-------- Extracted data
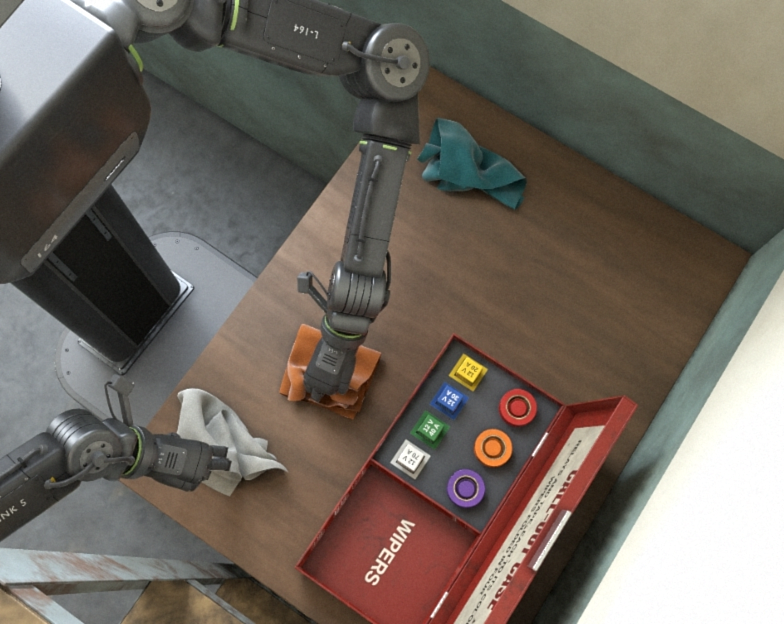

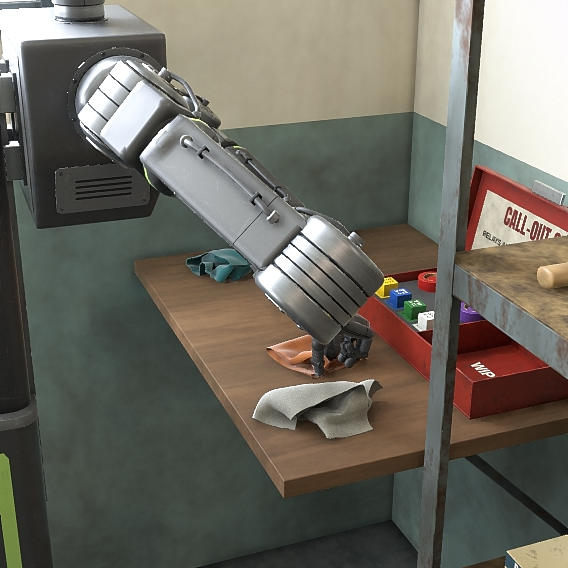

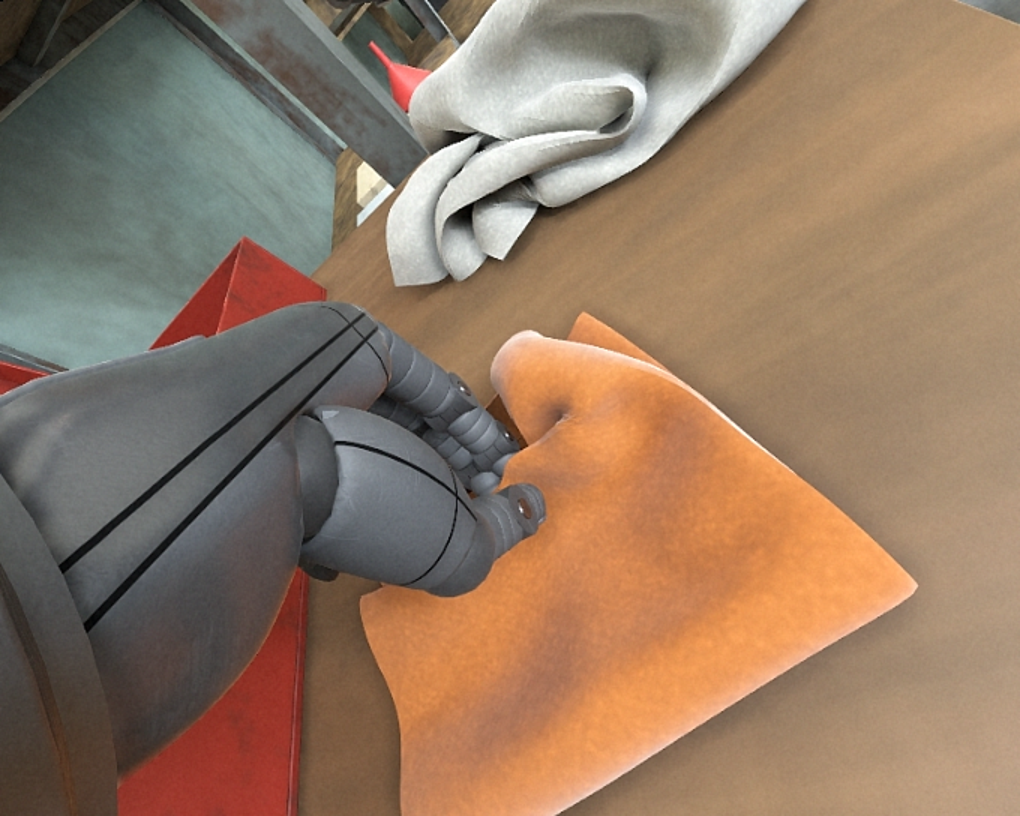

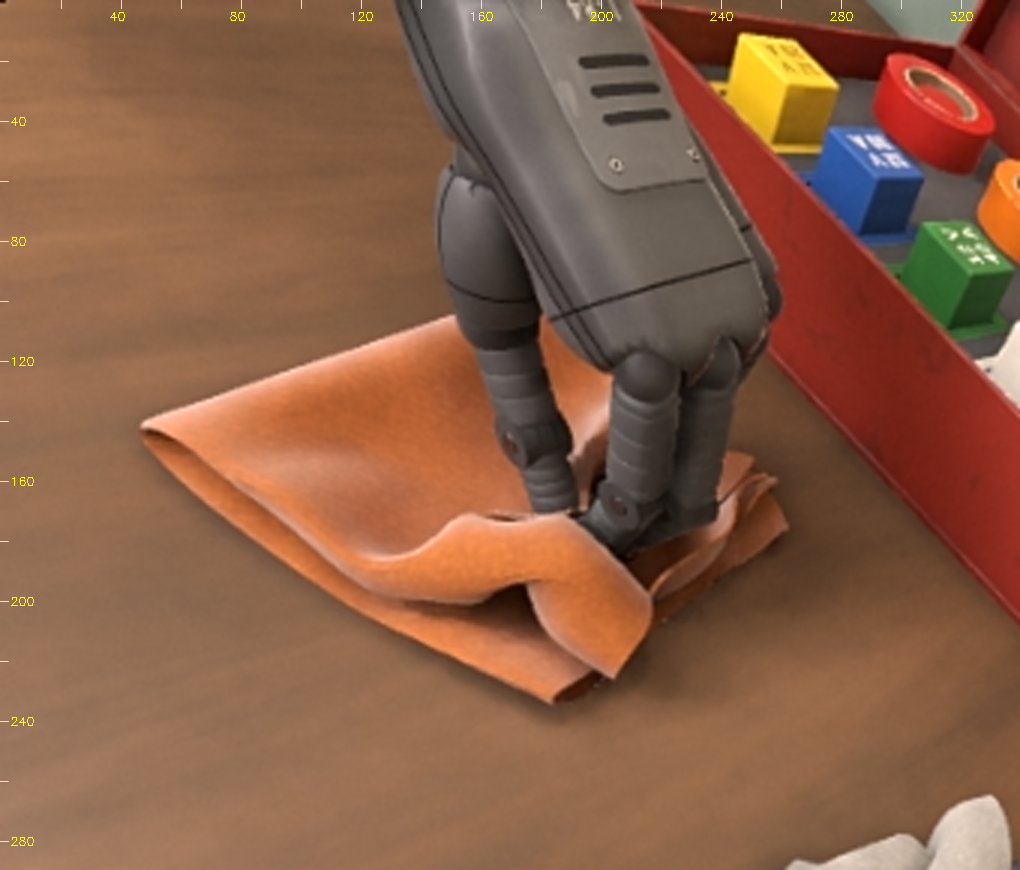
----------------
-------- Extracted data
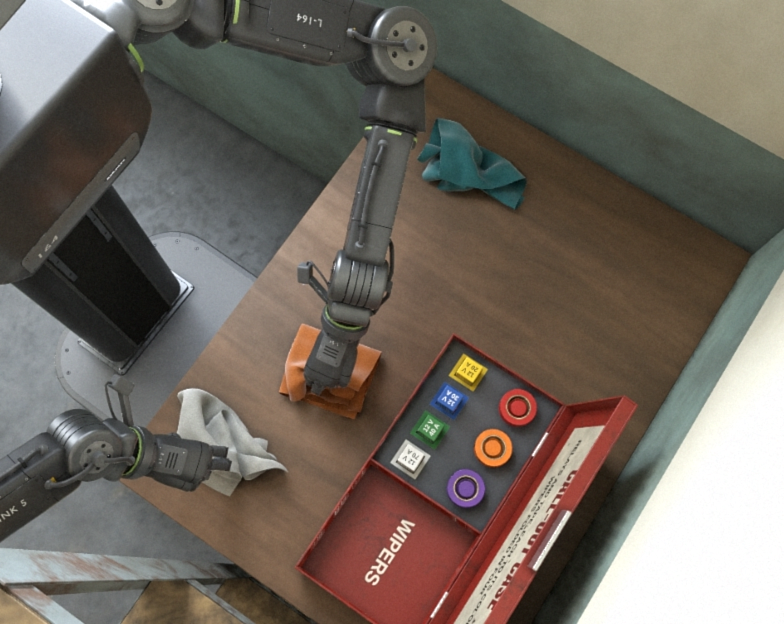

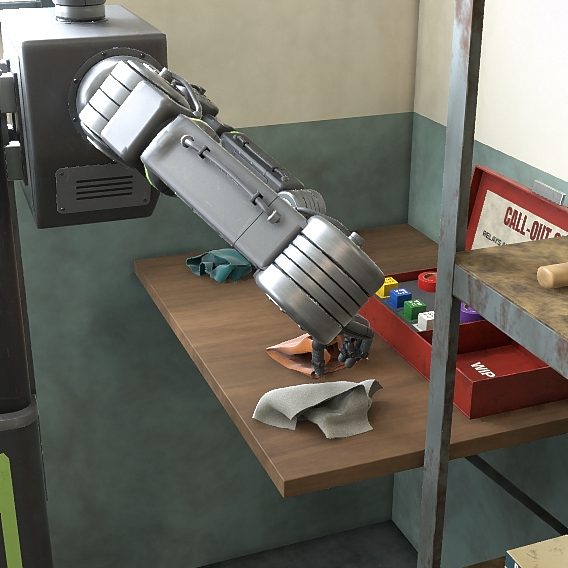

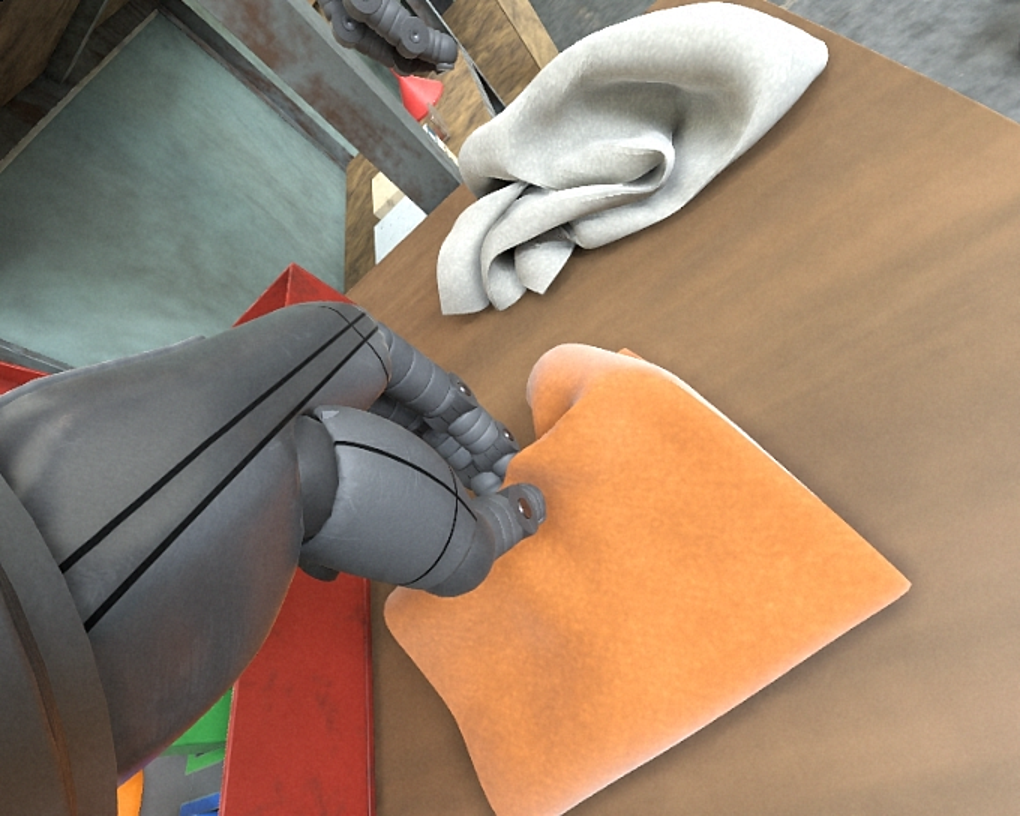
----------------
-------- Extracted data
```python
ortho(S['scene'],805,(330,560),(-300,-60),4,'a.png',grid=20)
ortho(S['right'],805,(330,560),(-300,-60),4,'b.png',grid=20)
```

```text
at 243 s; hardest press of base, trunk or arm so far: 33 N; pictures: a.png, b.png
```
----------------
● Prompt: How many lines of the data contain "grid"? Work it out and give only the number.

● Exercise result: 2